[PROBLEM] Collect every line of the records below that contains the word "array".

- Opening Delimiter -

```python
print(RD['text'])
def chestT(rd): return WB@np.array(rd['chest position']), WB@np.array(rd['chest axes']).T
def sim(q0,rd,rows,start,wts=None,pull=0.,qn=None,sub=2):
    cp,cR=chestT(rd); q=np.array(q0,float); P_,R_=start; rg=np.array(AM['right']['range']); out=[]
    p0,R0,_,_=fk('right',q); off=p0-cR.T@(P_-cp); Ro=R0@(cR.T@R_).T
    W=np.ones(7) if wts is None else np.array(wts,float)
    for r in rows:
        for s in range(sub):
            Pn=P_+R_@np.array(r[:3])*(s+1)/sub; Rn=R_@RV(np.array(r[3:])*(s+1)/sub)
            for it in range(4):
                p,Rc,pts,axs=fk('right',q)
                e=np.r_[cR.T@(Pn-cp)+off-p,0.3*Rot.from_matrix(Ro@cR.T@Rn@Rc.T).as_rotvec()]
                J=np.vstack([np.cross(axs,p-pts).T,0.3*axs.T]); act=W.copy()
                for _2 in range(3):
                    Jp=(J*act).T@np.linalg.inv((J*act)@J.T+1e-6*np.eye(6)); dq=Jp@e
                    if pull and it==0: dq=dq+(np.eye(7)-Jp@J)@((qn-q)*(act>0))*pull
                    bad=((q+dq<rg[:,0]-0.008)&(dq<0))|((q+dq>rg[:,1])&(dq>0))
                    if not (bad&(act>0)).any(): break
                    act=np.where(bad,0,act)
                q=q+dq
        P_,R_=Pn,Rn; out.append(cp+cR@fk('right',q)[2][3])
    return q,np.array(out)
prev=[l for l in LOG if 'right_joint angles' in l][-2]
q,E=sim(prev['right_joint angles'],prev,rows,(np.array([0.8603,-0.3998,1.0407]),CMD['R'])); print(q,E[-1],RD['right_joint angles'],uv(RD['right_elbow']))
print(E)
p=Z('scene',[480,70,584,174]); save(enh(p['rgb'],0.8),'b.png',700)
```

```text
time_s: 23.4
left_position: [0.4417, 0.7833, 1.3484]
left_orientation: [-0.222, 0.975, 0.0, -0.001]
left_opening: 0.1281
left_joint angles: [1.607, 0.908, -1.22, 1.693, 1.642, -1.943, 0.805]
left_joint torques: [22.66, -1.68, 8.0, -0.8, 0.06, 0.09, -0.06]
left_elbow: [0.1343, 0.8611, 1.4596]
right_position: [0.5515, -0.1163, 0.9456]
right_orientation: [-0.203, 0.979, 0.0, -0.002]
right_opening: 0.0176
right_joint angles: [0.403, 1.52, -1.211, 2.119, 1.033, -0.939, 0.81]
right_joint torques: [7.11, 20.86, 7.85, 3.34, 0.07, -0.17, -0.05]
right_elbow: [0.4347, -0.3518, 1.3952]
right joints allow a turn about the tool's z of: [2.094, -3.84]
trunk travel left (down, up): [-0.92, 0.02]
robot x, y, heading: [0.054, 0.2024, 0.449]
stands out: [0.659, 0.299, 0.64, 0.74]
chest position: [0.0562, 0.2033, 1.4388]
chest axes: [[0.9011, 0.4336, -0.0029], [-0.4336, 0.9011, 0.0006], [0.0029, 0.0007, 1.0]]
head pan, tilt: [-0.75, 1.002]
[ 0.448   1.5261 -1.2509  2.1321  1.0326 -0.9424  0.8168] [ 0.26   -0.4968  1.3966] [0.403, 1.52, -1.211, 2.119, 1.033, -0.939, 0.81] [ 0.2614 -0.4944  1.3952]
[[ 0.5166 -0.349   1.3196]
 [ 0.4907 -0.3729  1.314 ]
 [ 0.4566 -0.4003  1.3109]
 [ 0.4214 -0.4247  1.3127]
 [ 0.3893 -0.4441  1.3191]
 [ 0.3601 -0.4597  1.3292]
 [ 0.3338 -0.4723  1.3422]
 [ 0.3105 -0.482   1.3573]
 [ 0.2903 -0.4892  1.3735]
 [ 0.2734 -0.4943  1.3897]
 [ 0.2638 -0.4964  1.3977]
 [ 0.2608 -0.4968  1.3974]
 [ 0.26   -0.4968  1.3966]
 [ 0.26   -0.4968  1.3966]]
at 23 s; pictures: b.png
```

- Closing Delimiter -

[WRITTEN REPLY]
def chestT(rd): return WB@np.array(rd['chest position']), WB@np.array(rd['chest axes']).T
    cp,cR=chestT(rd); q=np.array(q0,float); P_,R_=start; rg=np.array(AM['right']['range']); out=[]
    W=np.ones(7) if wts is None else np.array(wts,float)
            Pn=P_+R_@np.array(r[:3])*(s+1)/sub; Rn=R_@RV(np.array(r[3:])*(s+1)/sub)
    return q,np.array(out)
q,E=sim(prev['right_joint angles'],prev,rows,(np.array([0.8603,-0.3998,1.0407]),CMD['R'])); print(q,E[-1],RD['right_joint angles'],uv(RD['right_elbow']))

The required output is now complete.